13. Termination Due to Death or Disability of Second Officer.
Notwithstanding any provision herein to the contrary, in the event
of the Death or Disability of an Officer subsequent to the Death or Disability
of the other Officer, this Agreement shall terminate effective as of the date of
the Death or Disability, as the case may be, of such second Officer (the "Final
Date"), and the Officers' Co. shall be entitled to the following consideration
for the period up to and until the Final Date:
(a) the balance of any earned (but unpaid) Base Cash Consideration
through the Final Date;
(b) the balance of any Additional Consideration based upon the
provisions of Section 6 hereof earned (but not yet paid) at the Final Date;
(c) the balance (if any) of the earned (but unpaid) non-cash
portion of the Incentive Pool;
(d) if a Viable Financing has occurred, any unpaid portion of the
Start Up Fee pursuant to Section 4, any earned but unpaid portion of the
Financing Fee pursuant to Section 9 and the appropriate cash portion of the
Incentive Pool pursuant to Section 7; and
(e) Options, as provided for in the Option Agreement.
In the event of the simultaneous death and/or Disability of both Officers, the
date of such occurrence shall be deemed the Final Date in accordance with the
terms of this Section 13.
14. Termination by the Company for Cause.

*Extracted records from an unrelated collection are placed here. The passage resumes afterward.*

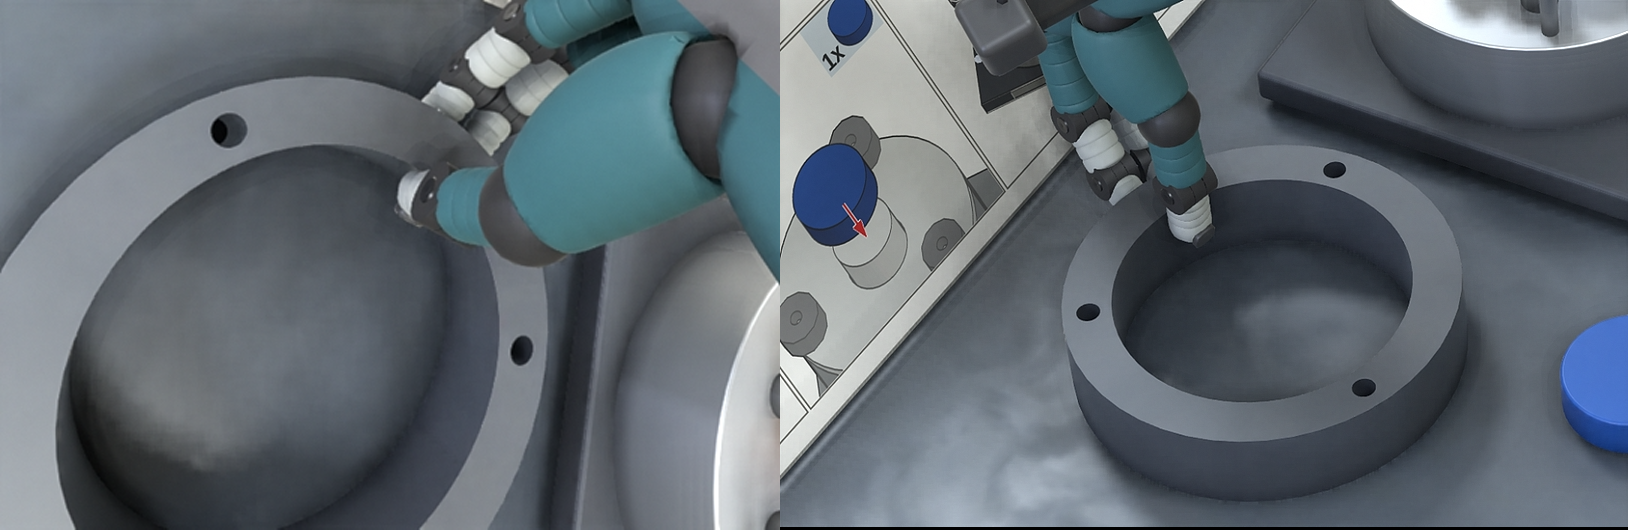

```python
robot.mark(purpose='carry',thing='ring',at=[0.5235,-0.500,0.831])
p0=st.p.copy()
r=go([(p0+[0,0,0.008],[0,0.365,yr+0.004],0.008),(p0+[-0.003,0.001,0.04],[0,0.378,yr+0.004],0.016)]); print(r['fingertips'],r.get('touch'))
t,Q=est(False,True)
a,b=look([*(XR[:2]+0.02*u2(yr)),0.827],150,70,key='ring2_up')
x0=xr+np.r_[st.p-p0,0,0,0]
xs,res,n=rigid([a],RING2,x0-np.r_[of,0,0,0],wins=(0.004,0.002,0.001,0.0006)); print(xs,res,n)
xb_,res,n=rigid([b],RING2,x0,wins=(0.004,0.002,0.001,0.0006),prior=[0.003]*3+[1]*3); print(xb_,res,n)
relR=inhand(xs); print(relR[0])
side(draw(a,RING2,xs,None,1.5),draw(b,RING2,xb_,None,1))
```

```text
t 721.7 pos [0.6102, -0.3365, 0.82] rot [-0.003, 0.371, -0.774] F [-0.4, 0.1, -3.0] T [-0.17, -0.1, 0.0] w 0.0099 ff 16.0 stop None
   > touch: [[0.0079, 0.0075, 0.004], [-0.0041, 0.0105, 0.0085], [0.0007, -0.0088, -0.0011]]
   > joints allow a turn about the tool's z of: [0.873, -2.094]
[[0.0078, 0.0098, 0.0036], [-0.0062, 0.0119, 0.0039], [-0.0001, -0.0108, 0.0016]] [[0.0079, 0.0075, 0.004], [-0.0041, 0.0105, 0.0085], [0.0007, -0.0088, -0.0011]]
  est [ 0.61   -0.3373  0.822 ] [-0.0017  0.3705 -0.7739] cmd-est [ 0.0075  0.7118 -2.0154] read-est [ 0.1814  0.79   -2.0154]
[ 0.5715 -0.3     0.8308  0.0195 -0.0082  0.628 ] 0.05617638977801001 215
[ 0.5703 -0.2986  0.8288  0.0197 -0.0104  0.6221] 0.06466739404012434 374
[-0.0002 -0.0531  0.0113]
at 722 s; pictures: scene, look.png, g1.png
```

In the event the Company terminates this Agreement for Cause, the
Officers' Co. shall only be entitled to Base Cash Consideration (accrued through
the date of termination), Start Up Fee, the non-cash portion of the Incentive
Pool (accrued through the date of such termination) and Options (as provided in
the Option Agreement), together with, if a Viable Financing has occurred, the
Financing Fees and the cash portion of the Incentive Pool payment (if any)

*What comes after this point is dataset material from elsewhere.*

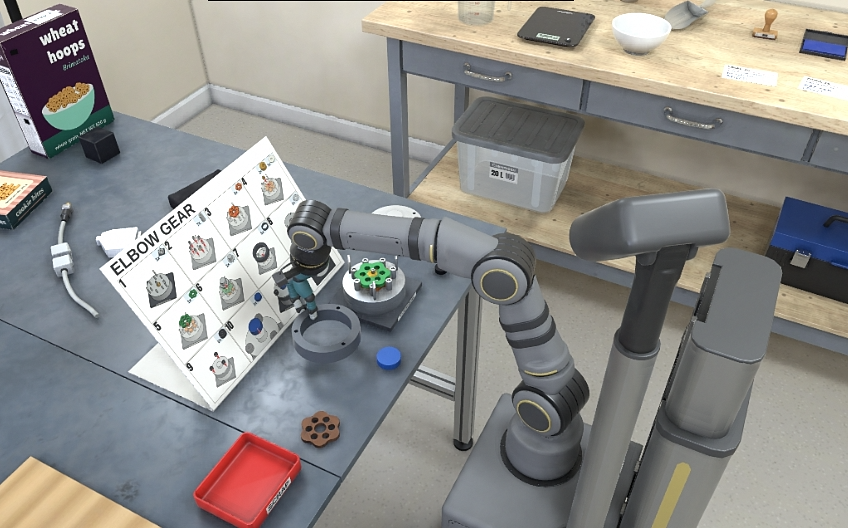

accrued from the preceding Threshold Date through the date of such termination;
provided, that no payment of the Financing Fee or any portion of the Incentive
Pool shall be made to the Officers' Co. if said Cause was directly related to a
Viable Financing or an attempt to obtain a Viable Financing, a fraud on the
Company or if said Cause, in the reasonable, good faith judgment of the Board,
has, or is likely to, diminish substantially the aggregate price of the Common
Stock of the Company.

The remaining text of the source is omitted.